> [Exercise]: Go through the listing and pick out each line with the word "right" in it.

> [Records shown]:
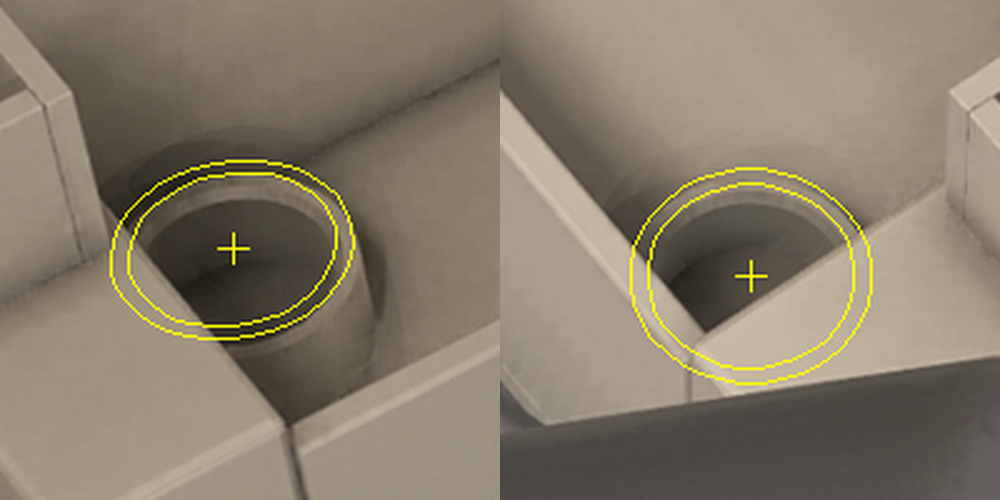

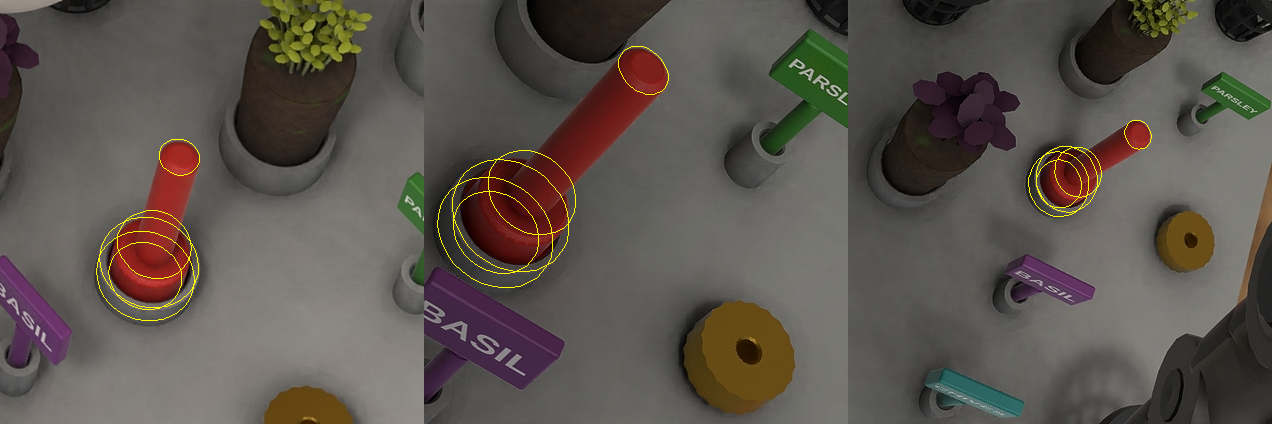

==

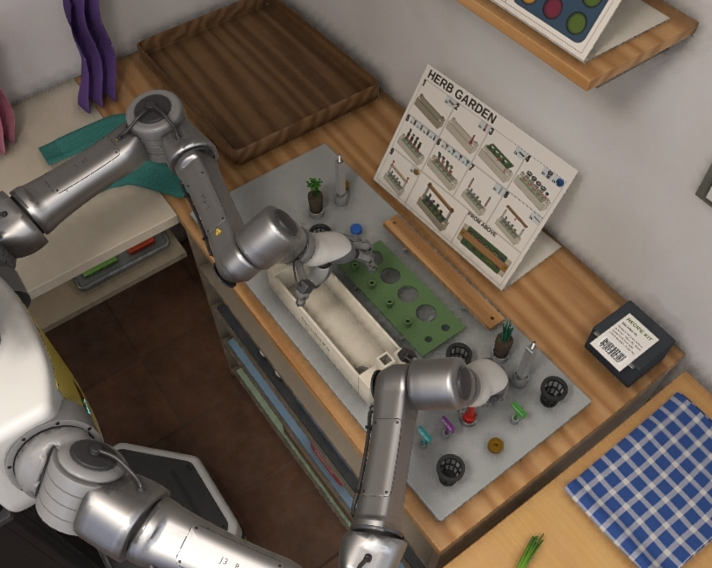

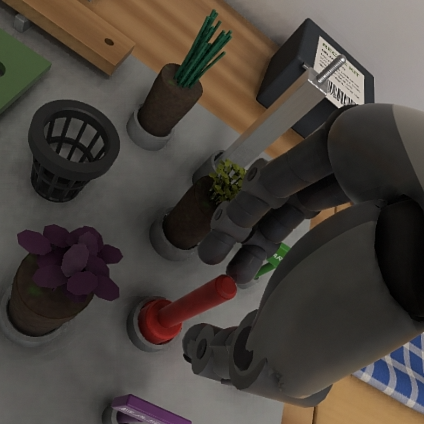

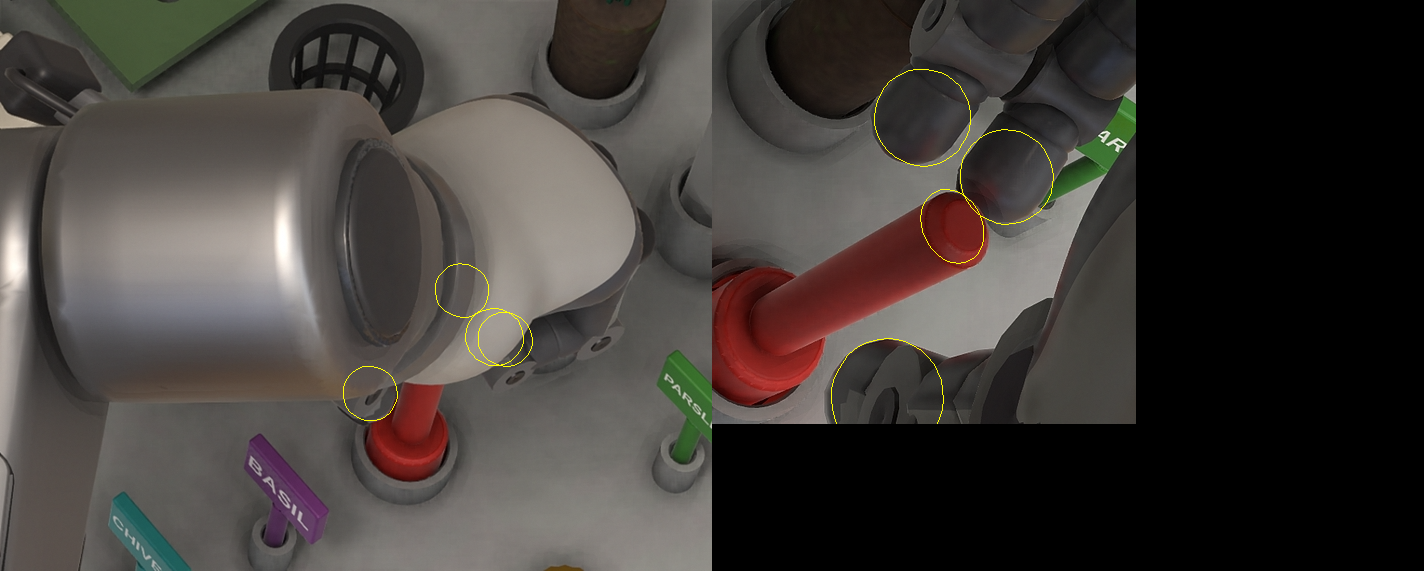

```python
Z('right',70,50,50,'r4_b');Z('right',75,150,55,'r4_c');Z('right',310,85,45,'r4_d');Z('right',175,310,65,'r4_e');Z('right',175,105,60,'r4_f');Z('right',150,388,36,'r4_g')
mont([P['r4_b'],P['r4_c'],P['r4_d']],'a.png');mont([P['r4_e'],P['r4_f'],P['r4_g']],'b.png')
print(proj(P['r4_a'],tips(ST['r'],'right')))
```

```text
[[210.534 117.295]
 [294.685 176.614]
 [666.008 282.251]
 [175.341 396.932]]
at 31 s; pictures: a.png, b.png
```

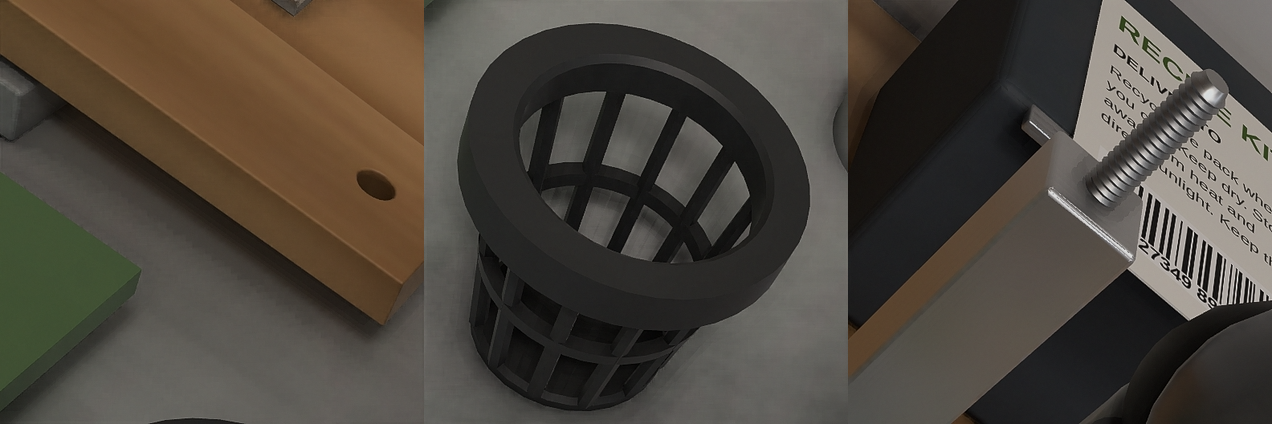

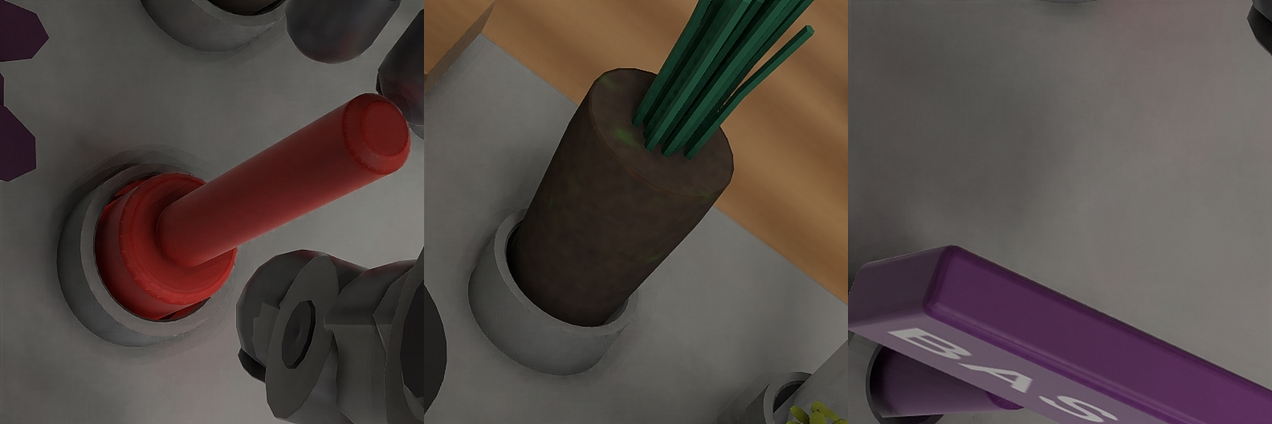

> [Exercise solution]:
Z('right',70,50,50,'r4_b');Z('right',75,150,55,'r4_c');Z('right',310,85,45,'r4_d');Z('right',175,310,65,'r4_e');Z('right',175,105,60,'r4_f');Z('right',150,388,36,'r4_g')
print(proj(P['r4_a'],tips(ST['r'],'right')))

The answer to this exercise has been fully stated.